Turbulent dissipation, CH$^+$ abundance, H$_2$ line luminosities, and polarization in the cold neutral medium

TL;DR

This study uses MHD turbulence simulations to investigate how intermittent heating affects CH$^+$ abundance, H$_2$ line luminosities, and polarization in the cold neutral medium, aligning with many observations and highlighting the role of magnetic fields.

Contribution

The paper introduces a new simulation approach incorporating heating, cooling, and magnetic effects to explain CH$^+$ abundance and H$_2$ emission in the cold neutral medium, with implications for magnetic field strength.

Findings

Simulations reproduce observed H$_2$ line emissions.

Models match observed CH$^+$ abundances with realistic magnetic fields.

Dust polarization data suggest sub-Alfvénic turbulence.

Abstract

In the cold neutral medium, high out-of-equilibrium temperatures are created by intermittent dissipation processes, including shocks, viscous heating, and ambipolar diffusion. The high-temperature excursions are thought to explain the enhanced abundance of CH$^{+}$ observed along diffuse molecular sight-lines. Intermittent high temperatures should also have an impact on H$_2$ line luminosities.
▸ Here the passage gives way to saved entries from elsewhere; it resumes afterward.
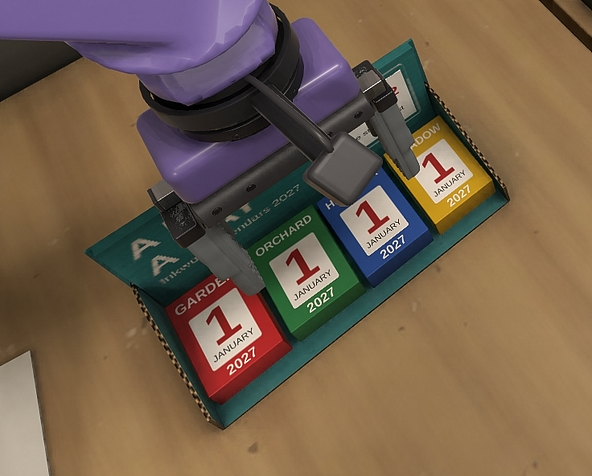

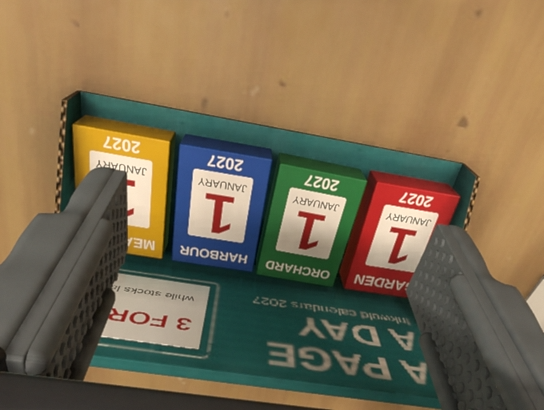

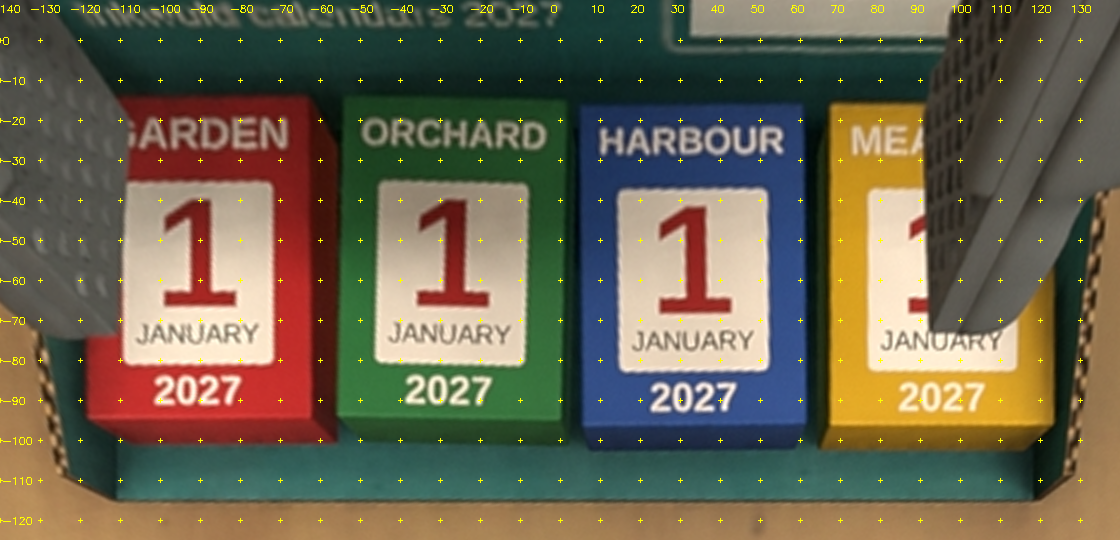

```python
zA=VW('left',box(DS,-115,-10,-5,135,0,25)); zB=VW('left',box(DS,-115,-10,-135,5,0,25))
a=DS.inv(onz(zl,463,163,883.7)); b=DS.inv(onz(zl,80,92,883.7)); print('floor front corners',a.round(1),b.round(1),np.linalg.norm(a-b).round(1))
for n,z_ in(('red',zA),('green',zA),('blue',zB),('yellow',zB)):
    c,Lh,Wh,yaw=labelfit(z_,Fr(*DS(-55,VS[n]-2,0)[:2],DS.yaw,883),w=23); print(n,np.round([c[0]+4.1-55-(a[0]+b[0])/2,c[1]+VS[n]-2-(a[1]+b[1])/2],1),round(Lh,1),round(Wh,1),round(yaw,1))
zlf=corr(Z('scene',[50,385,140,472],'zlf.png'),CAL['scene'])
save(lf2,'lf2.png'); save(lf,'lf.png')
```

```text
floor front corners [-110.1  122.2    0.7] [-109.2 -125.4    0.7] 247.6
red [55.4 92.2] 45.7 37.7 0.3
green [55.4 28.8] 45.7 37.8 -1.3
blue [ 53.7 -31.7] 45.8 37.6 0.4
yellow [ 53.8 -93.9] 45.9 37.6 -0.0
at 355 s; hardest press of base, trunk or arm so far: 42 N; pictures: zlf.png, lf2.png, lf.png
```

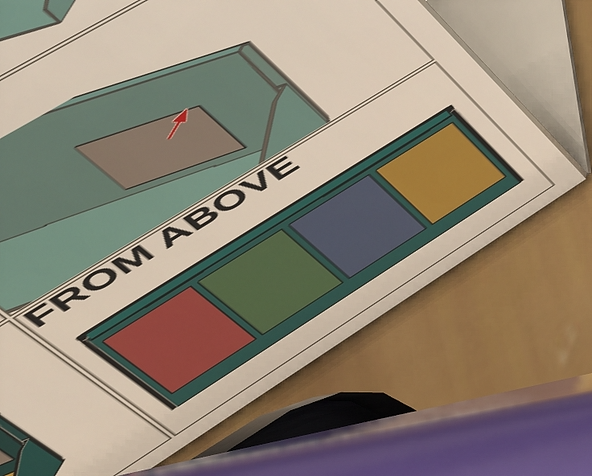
We carry out simulations of MHD turbulence in molecular clouds including heating and cooling, and post-process them to study H$_2$ line emission and hot-gas chemistry, particularly the formation of CH$^+$. We explore multiple magnetic field strengths and equations of state. We use a new H$_2$ cooling function for $n_{\rm H} \leq 10^5\,{\rm cm}^{-3}$, $T\leq 5000\,{\rm K}$, and variable H$_2$ fraction. We make two important simplifying assumptions: (i) the ${\rm H}_2/{\rm H}$ fraction is fixed everywhere, and (ii) we exclude from our analysis regions where the ion-neutral drift velocity is calculated to be greater than 5 km/s. Our models produce H$_2$ emission lines in accord with many observations, although extra excitation mechanisms are required in some clouds. For realistic r.m.s. magnetic field strengths ($\approx 10$ $\mu$G) and velocity dispersions, we reproduce observed CH$^+$ abundances. These findings contrast with those of Valdivia et al. (2017). Comparison of predicted dust polarization with observations by {\it Planck} suggests that the mean field $\gtrsim 5 \mu$G, so that the turbulence is sub-Alfv\'enic. We recommend future work treating ions and neutrals as separate fluids to more accurately capture the effects of ambipolar diffusion on CH$^+$ abundance.